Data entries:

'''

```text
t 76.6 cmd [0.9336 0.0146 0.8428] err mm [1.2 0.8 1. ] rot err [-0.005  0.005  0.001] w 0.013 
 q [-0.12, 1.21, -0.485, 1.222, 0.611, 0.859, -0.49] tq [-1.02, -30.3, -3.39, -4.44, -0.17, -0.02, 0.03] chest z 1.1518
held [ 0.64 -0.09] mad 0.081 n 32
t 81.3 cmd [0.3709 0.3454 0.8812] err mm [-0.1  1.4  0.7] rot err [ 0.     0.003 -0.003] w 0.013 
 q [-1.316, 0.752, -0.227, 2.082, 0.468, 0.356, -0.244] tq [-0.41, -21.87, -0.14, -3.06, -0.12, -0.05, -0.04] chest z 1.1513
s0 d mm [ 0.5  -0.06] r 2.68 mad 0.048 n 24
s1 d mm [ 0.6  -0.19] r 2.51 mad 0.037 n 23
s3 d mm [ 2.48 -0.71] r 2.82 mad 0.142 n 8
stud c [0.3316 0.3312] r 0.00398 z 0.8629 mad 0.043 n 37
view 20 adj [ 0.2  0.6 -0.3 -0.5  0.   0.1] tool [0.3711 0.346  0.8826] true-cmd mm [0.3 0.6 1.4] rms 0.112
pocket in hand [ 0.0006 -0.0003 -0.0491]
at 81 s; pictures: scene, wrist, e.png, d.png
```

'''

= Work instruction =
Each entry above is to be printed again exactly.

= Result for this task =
```text
t 76.6 cmd [0.9336 0.0146 0.8428] err mm [1.2 0.8 1. ] rot err [-0.005  0.005  0.001] w 0.013 
 q [-0.12, 1.21, -0.485, 1.222, 0.611, 0.859, -0.49] tq [-1.02, -30.3, -3.39, -4.44, -0.17, -0.02, 0.03] chest z 1.1518
held [ 0.64 -0.09] mad 0.081 n 32
t 81.3 cmd [0.3709 0.3454 0.8812] err mm [-0.1  1.4  0.7] rot err [ 0.     0.003 -0.003] w 0.013 
 q [-1.316, 0.752, -0.227, 2.082, 0.468, 0.356, -0.244] tq [-0.41, -21.87, -0.14, -3.06, -0.12, -0.05, -0.04] chest z 1.1513
s0 d mm [ 0.5  -0.06] r 2.68 mad 0.048 n 24
s1 d mm [ 0.6  -0.19] r 2.51 mad 0.037 n 23
s3 d mm [ 2.48 -0.71] r 2.82 mad 0.142 n 8
stud c [0.3316 0.3312] r 0.00398 z 0.8629 mad 0.043 n 37
view 20 adj [ 0.2  0.6 -0.3 -0.5  0.   0.1] tool [0.3711 0.346  0.8826] true-cmd mm [0.3 0.6 1.4] rms 0.112
pocket in hand [ 0.0006 -0.0003 -0.0491]
at 81 s; pictures: scene, wrist, e.png, d.png
```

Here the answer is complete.